The next section introduces rejection sampling, a universal method that can generate samples from any distribution whose density we can evaluate. The idea is elegant: propose candidates from a simpler distribution and accept or reject them probabilistically. Rejection sampling trades universality for efficiency—it always works, but may require many attempts per accepted sample. Understanding when to use transformation methods versus rejection sampling is a key skill for the computational statistician.
Key Takeaways 📝
Box–Muller transform: Converts two Uniform(0,1) variates into two independent N(0,1) variates via \(Z_1 = \sqrt{-2\ln U_1}\cos(2\pi U_2)\), \(Z_2 = \sqrt{-2\ln U_1}\sin(2\pi U_2)\). Derivation uses polar coordinates and the Jacobian.
Polar (Marsaglia) method: Eliminates trigonometric functions by rejection sampling a uniform point on the unit circle. Expected 1.27 attempts per pair; faster in compiled code.
Ziggurat algorithm: Library-standard method achieving near-constant time through layered rectangles. Conceptually elegant but complex to implement correctly—use library versions.
Distribution hierarchy: From N(0,1), derive \(\chi^2_\nu\) (sum of squares), \(t_\nu\) (ratio with chi-squared), \(F_{\nu_1,\nu_2}\) (chi-squared ratio), LogNormal (exponentiation), Rayleigh (Box–Muller radius), and Maxwell (3D magnitude).

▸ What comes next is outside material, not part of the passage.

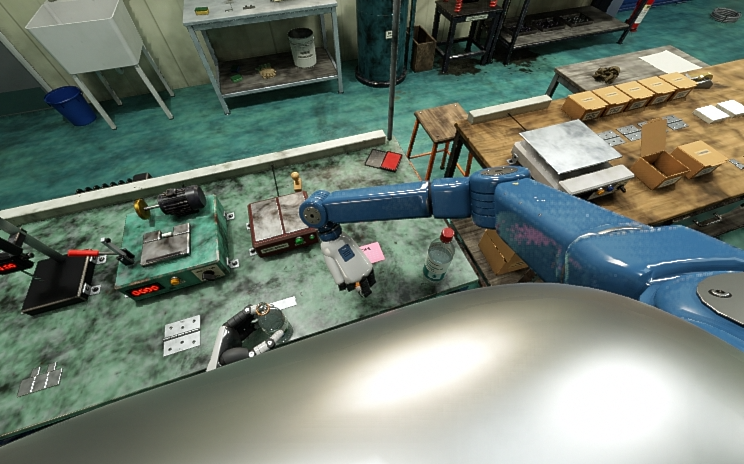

Infinite discrete distributions: Poisson via product of uniforms (\(O(\lambda)\)) or normal approximation (\(O(1)\) for large \(\lambda\)); Geometric via closed-form inverse CDF (\(O(1)\)); Negative Binomial via Geometric sums or Gamma-Poisson mixture.
Multivariate normal: \(\mathbf{X} = \boldsymbol{\mu} + \mathbf{A}\mathbf{Z}\) where \(\mathbf{A}\mathbf{A}^T = \boldsymbol{\Sigma}\). Use Cholesky for speed, eigendecomposition for robustness or PSD matrices.
Numerical stability: Guard against \(\ln(0)\) with
np.maximum(U, tiny). Handle ill-conditioned covariances with jitter or eigenvalue clamping. Always verify PSD property before factorization.Outcome alignment: Transformation methods (Learning Outcome 1) provide efficient, exact sampling for major distributions. Understanding the normal-to-derived-distribution hierarchy and infinite discrete methods is essential for simulation-based inference throughout the course.